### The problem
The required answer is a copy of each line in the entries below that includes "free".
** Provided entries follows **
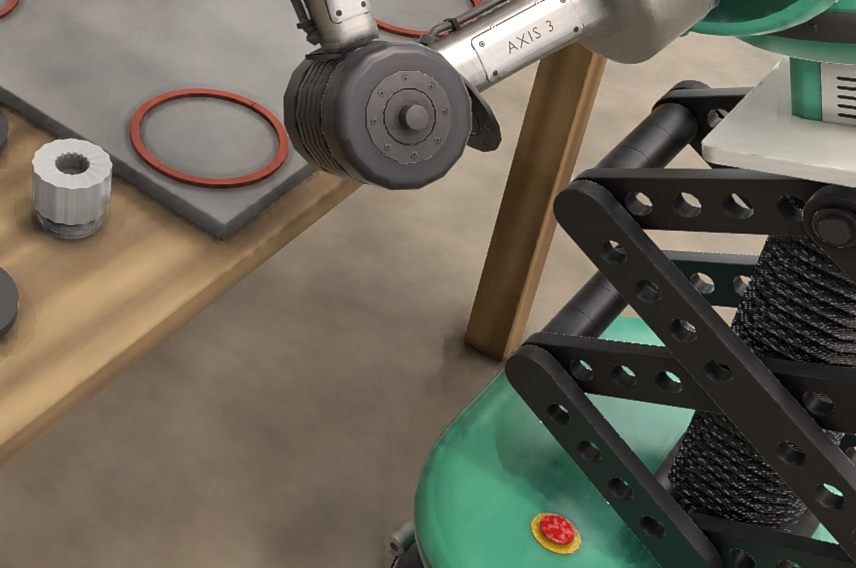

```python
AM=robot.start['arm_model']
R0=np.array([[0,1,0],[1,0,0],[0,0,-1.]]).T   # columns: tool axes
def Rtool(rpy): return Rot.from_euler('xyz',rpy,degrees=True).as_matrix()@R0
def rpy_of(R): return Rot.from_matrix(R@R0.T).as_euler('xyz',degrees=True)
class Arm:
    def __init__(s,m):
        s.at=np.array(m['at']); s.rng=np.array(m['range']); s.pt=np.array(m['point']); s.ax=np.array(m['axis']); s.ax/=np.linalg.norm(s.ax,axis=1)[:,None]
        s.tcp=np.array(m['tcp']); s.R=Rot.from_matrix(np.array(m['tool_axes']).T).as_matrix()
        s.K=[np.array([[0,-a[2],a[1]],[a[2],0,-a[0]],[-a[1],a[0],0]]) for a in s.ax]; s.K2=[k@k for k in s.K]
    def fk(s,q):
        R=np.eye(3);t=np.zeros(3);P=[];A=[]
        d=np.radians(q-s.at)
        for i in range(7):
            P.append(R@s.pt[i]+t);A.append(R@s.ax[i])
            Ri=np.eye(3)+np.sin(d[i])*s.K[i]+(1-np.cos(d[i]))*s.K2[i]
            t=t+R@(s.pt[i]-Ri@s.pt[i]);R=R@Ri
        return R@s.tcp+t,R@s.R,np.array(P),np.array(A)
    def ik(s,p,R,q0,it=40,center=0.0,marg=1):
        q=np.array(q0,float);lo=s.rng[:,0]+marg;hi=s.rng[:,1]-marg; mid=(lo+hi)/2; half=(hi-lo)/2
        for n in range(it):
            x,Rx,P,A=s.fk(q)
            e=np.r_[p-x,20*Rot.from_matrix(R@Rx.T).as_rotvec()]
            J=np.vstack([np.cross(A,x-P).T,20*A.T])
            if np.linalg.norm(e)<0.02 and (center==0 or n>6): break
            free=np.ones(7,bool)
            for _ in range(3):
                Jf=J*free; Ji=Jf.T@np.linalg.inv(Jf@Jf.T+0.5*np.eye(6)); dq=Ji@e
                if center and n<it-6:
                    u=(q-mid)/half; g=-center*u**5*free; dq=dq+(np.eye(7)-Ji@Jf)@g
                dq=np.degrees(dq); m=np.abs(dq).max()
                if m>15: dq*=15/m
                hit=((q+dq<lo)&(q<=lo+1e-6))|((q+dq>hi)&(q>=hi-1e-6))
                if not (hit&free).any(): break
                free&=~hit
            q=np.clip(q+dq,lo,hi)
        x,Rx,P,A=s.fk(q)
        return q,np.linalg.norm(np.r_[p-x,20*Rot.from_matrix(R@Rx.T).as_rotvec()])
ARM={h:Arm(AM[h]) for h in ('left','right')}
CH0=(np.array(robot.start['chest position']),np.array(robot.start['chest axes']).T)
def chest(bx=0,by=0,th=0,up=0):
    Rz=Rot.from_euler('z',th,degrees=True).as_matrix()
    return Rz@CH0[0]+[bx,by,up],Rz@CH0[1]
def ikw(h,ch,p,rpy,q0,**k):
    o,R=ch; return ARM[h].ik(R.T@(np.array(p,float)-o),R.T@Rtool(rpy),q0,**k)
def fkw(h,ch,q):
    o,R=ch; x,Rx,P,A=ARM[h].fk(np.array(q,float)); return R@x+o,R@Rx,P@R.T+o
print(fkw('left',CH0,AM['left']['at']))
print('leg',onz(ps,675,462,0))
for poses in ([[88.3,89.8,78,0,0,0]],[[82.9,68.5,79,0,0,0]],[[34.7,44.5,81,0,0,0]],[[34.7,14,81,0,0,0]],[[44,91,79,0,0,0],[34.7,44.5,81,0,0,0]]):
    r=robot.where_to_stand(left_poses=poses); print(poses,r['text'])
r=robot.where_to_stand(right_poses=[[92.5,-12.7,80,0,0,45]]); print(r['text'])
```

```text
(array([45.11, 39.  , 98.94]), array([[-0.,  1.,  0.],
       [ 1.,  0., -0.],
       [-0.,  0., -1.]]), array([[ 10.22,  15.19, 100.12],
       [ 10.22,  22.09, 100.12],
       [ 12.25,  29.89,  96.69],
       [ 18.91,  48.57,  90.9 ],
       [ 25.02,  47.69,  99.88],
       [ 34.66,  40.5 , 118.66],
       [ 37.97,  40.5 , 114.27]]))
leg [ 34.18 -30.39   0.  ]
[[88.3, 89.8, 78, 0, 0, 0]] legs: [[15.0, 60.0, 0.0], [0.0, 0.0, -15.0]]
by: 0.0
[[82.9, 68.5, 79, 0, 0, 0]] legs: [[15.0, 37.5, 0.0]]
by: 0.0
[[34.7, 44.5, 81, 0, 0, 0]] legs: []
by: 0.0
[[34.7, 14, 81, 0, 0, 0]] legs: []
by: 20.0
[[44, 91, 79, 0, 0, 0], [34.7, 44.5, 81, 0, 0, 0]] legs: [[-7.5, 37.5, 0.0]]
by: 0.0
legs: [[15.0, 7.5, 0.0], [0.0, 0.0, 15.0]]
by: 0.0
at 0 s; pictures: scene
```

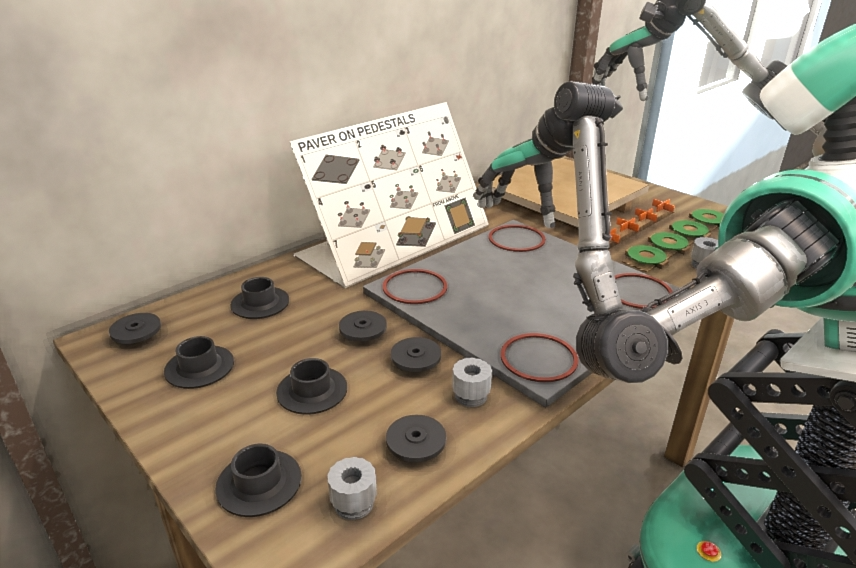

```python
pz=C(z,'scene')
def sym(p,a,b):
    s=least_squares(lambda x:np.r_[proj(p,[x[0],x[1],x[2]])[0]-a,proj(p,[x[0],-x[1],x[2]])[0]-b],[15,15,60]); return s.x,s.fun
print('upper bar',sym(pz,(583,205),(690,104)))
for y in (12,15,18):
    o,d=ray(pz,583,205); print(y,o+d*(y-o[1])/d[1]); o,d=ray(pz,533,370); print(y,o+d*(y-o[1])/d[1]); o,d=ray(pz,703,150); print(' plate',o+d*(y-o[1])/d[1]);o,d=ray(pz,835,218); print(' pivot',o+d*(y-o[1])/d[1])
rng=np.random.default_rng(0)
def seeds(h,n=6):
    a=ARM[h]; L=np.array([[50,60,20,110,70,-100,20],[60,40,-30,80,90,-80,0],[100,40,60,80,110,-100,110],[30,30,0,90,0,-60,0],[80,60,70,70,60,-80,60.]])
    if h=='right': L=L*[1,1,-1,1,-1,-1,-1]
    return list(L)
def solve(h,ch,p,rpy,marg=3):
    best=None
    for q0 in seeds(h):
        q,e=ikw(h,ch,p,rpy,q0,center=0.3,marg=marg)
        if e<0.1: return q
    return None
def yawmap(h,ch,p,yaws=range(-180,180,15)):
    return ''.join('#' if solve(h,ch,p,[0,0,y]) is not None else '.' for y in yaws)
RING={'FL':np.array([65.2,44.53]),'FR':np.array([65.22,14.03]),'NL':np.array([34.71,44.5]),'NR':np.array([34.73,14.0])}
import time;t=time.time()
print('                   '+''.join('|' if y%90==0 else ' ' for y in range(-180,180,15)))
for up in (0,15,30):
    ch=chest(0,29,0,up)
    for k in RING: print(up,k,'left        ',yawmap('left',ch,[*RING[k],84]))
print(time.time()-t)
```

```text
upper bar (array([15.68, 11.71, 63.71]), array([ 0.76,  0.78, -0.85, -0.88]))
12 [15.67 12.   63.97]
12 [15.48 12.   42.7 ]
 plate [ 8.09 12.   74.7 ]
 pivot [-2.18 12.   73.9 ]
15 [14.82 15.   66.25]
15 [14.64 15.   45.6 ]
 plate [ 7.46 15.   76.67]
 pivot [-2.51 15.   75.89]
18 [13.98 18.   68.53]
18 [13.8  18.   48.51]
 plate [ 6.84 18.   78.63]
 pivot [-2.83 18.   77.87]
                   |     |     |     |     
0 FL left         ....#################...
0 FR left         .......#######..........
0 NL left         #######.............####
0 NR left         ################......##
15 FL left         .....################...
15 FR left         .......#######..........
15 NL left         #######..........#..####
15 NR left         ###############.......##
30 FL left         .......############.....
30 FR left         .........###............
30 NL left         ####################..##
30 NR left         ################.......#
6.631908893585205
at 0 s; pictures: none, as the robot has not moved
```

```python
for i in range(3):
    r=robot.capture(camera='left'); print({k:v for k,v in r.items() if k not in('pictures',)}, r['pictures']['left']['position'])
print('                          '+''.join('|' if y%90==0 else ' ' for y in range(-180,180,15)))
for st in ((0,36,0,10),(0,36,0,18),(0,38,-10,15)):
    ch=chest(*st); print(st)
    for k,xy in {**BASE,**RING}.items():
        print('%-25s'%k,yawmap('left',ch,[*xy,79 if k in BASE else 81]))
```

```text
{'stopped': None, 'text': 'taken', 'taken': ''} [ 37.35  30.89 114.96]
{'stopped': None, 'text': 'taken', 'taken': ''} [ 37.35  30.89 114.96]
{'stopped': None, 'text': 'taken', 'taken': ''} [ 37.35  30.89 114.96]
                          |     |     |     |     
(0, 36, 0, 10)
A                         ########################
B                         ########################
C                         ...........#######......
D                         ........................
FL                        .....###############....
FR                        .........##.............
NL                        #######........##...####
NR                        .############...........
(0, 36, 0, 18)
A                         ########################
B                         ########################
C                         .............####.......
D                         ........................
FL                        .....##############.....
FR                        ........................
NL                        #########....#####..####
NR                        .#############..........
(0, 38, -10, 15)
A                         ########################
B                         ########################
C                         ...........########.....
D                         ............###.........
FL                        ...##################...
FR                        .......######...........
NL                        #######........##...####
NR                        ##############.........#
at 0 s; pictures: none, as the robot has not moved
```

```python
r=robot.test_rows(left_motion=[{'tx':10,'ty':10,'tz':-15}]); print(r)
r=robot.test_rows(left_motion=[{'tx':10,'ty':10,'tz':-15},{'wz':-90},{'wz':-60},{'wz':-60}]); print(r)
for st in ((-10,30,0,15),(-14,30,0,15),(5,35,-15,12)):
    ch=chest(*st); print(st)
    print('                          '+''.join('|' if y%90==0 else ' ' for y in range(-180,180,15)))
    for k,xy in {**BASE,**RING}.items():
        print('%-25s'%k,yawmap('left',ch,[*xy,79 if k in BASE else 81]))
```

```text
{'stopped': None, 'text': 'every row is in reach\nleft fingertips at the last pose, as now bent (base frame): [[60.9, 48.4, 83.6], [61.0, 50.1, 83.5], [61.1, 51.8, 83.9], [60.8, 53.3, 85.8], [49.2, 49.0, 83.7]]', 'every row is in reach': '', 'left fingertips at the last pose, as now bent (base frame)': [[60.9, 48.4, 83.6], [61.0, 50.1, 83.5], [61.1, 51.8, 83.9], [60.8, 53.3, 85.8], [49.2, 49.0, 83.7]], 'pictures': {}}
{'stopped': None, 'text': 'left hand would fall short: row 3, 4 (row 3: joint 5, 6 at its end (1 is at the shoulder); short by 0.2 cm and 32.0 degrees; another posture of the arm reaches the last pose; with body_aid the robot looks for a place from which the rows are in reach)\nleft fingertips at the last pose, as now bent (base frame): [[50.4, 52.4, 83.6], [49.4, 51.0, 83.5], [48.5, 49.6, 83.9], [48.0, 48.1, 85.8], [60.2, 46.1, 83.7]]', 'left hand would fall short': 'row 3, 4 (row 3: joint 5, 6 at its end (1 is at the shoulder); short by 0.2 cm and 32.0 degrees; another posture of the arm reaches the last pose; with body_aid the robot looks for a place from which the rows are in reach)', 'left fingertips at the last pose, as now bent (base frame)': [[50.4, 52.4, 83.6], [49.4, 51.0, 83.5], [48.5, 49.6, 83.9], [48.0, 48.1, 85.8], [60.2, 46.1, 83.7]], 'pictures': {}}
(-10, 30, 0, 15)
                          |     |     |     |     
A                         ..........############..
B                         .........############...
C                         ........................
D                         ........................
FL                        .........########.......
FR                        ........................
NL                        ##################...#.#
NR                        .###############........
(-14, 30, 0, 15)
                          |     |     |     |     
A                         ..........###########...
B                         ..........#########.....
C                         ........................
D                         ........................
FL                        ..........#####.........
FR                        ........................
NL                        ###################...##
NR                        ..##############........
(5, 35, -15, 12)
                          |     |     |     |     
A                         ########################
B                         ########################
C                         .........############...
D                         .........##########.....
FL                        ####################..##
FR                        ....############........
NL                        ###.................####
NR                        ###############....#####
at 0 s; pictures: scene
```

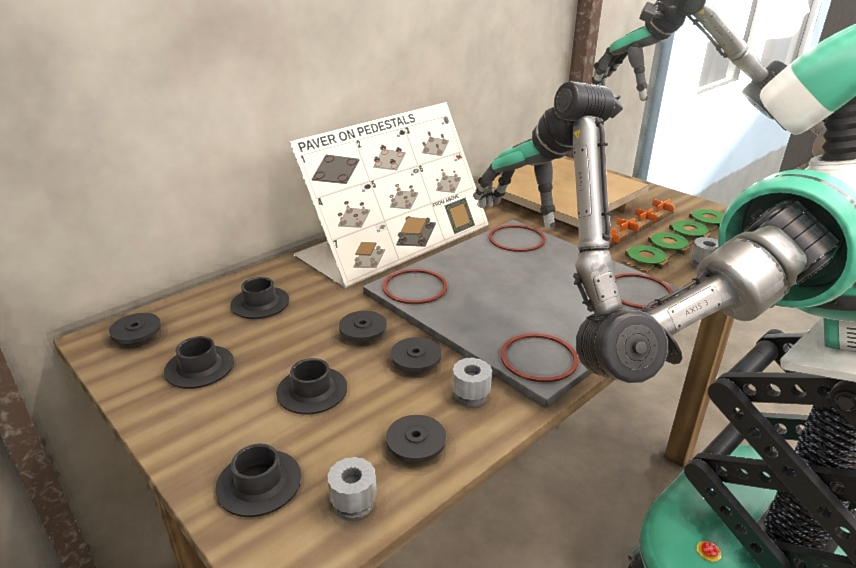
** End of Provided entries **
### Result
            free=np.ones(7,bool)
                Jf=J*free; Ji=Jf.T@np.linalg.inv(Jf@Jf.T+0.5*np.eye(6)); dq=Ji@e
                    u=(q-mid)/half; g=-center*u**5*free; dq=dq+(np.eye(7)-Ji@Jf)@g
                if not (hit&free).any(): break
                free&=~hit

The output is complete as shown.